A Very Brief Introduction to Python

And its Data-Types

An Image Vaguely Related to Programming


The Python programming language is an Open Source, cross-platform, high level, dynamic, interpreted [1] language.

The Python 'philosophy' emphasises readability, clarity and simplicity, whilst maximising the power and expressiveness available to the programmer. The ultimate compliment to a Python programmer is not that his code is clever, but that it is elegant. For these reasons Python is an excellent 'first language', while still being a powerful tool in the hands of the seasoned and cynical programmer.

Python is a very flexible language. It is widely used for many different purposes. Typical uses include :

  • Web application programming with frameworks like Zope, Django and Turbogears
  • System administration tasks via simple scripts
  • Desktop applications using GUI toolkits like Tkinter or wxPython (and recently Windows Forms and IronPython)
  • Creating windows applications, using the Pywin32 extension for full windows integration and possibly Py2exe to create standalone programs
  • Scientific research using packages like Scipy and Matplotlib

This is a brief introduction to the Python and its basic datatypes. It may someday become a full Python tutorial.

If you have any specific questions to do with Python programming, you should try the Python Newsgroup, which is generally a friendly place.

For further resources, try the following sites :

The Interactive Interpreter

You can download Python for almost every platform from the Python website.
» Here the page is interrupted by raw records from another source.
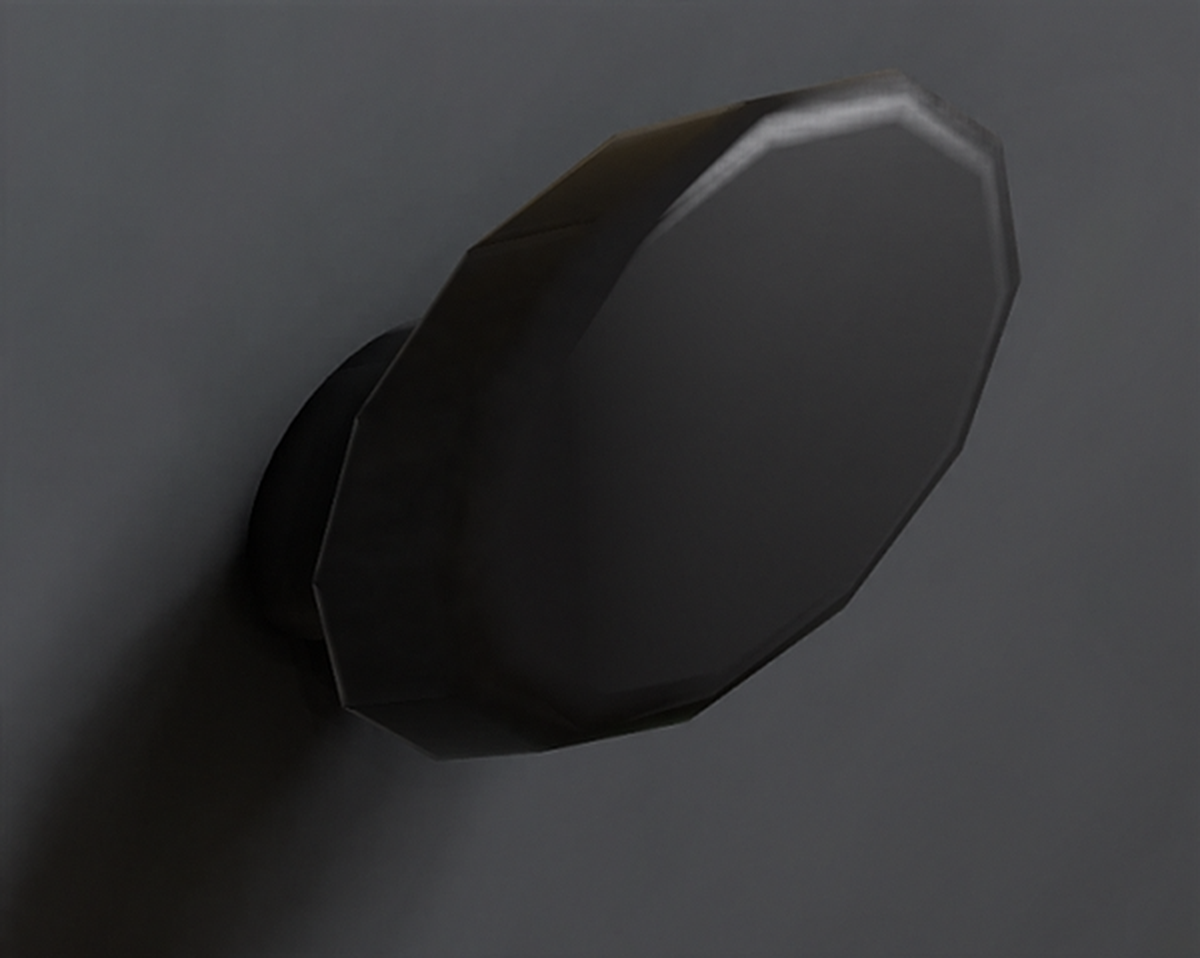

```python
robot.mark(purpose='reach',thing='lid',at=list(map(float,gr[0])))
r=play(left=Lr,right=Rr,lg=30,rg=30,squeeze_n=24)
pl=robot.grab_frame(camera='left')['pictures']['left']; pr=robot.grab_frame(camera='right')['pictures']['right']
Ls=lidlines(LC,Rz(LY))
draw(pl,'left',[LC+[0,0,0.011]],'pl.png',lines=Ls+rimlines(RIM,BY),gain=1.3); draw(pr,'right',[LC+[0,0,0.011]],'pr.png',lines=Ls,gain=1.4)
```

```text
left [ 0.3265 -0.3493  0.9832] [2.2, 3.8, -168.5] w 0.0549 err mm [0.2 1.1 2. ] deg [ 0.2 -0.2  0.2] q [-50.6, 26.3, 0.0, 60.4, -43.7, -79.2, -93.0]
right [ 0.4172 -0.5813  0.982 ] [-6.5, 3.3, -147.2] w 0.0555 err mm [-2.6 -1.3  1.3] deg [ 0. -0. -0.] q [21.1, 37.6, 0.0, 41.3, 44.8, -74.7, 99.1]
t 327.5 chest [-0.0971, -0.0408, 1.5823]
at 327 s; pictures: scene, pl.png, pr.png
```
Linux and Mac OS X will almost certainly already have Python installed, but it may not be the latest version.

We recommend using the latest stable version of Python, which at the time of writing is Python 2.5.
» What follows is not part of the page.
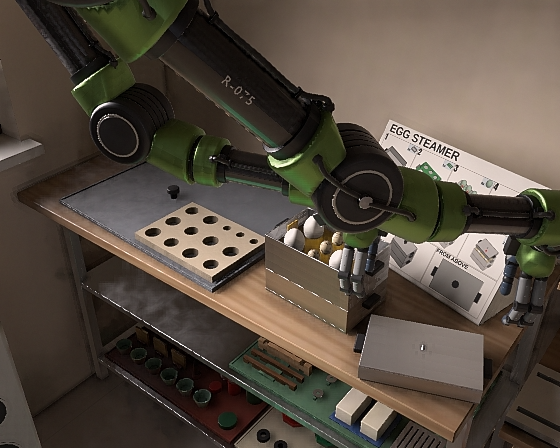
After installing Python, launch the interpreter. On a Linux platform you should be able to do this by typing python at a command prompt. On windows you should double click on the Python icon.

This will launch the interactive interpreter. It will look something like this :

Python 2.5 (r25:51908, Sep 19 2006, 09:52:17) [MSC v.1310 32 bit (Intel)] on win32
Type "help", "copyright", "credits" or "license" for more information.

The interactive interpreter allows you to type in individual Python commands, and see the results straight away. It is a great way to experiment, but also a useful tool.

Type x = 3, then hit enter, followed by print x followed by enter. You should see the following results in your interpreter 'session' :

Python 2.5 (r25:51908, Sep 19 2006, 09:52:17) [MSC v.1310 32 bit (Intel)] on win32
Type "help", "copyright", "credits" or "license" for more information.
>>> x = 3
>>> print x

Creating and Running Programs

In order to be a useful language we have to be able to create programs and run them.

Python programs are just text files that contain instructions for the Python interpreter. You can create them with any text editor (including notepad), or a programmers text editor called an IDE: Integrated Development Environment. IDEs for Python will often have useful built in tools like syntax checkers, debuggers, code browsers and much more.

Most Python installs include a simple IDE called IDLE, which is very handy.


Any line which starts with a hash (#) is a comment. It will be skipped by the interpreter. There is no multiline comment in Python, you should start every line with a hash instead.

Comments in code are good (so long as you keep them up to date), but nothing like so important as making your code readable. Smile


In the interactive interpreter session we actually created a very simple Python program. We created a variable called 'x' and associated it with the value 3, the number. We then printed this value to the screen.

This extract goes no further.